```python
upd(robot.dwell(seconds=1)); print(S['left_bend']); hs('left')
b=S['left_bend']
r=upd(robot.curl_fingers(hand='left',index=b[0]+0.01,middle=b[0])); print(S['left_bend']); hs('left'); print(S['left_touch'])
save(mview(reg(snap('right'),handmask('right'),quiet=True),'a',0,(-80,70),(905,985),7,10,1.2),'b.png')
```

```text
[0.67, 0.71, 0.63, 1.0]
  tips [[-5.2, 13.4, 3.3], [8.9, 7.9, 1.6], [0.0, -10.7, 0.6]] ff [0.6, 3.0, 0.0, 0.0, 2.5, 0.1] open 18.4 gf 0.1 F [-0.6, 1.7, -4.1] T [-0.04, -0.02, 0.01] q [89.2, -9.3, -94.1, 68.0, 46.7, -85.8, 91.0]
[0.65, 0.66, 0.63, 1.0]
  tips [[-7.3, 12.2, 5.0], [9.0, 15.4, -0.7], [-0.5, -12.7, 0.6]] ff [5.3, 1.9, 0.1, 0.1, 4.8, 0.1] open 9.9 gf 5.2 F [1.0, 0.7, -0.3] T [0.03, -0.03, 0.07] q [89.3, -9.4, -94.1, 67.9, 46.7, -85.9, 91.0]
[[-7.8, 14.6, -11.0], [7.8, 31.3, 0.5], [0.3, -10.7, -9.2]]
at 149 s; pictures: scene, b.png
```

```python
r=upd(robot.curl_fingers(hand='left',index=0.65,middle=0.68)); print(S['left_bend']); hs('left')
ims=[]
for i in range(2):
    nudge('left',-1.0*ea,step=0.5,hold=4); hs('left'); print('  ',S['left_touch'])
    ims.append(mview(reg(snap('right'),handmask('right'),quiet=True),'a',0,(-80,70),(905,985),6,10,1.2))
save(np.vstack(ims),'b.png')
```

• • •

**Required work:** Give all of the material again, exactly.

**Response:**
```python
upd(robot.dwell(seconds=1)); print(S['left_bend']); hs('left')
b=S['left_bend']
r=upd(robot.curl_fingers(hand='left',index=b[0]+0.01,middle=b[0])); print(S['left_bend']); hs('left'); print(S['left_touch'])
save(mview(reg(snap('right'),handmask('right'),quiet=True),'a',0,(-80,70),(905,985),7,10,1.2),'b.png')
```

```text
[0.67, 0.71, 0.63, 1.0]
  tips [[-5.2, 13.4, 3.3], [8.9, 7.9, 1.6], [0.0, -10.7, 0.6]] ff [0.6, 3.0, 0.0, 0.0, 2.5, 0.1] open 18.4 gf 0.1 F [-0.6, 1.7, -4.1] T [-0.04, -0.02, 0.01] q [89.2, -9.3, -94.1, 68.0, 46.7, -85.8, 91.0]
[0.65, 0.66, 0.63, 1.0]
  tips [[-7.3, 12.2, 5.0], [9.0, 15.4, -0.7], [-0.5, -12.7, 0.6]] ff [5.3, 1.9, 0.1, 0.1, 4.8, 0.1] open 9.9 gf 5.2 F [1.0, 0.7, -0.3] T [0.03, -0.03, 0.07] q [89.3, -9.4, -94.1, 67.9, 46.7, -85.9, 91.0]
[[-7.8, 14.6, -11.0], [7.8, 31.3, 0.5], [0.3, -10.7, -9.2]]
at 149 s; pictures: scene, b.png
```

```python
r=upd(robot.curl_fingers(hand='left',index=0.65,middle=0.68)); print(S['left_bend']); hs('left')
ims=[]
for i in range(2):
    nudge('left',-1.0*ea,step=0.5,hold=4); hs('left'); print('  ',S['left_touch'])
    ims.append(mview(reg(snap('right'),handmask('right'),quiet=True),'a',0,(-80,70),(905,985),6,10,1.2))
save(np.vstack(ims),'b.png')
```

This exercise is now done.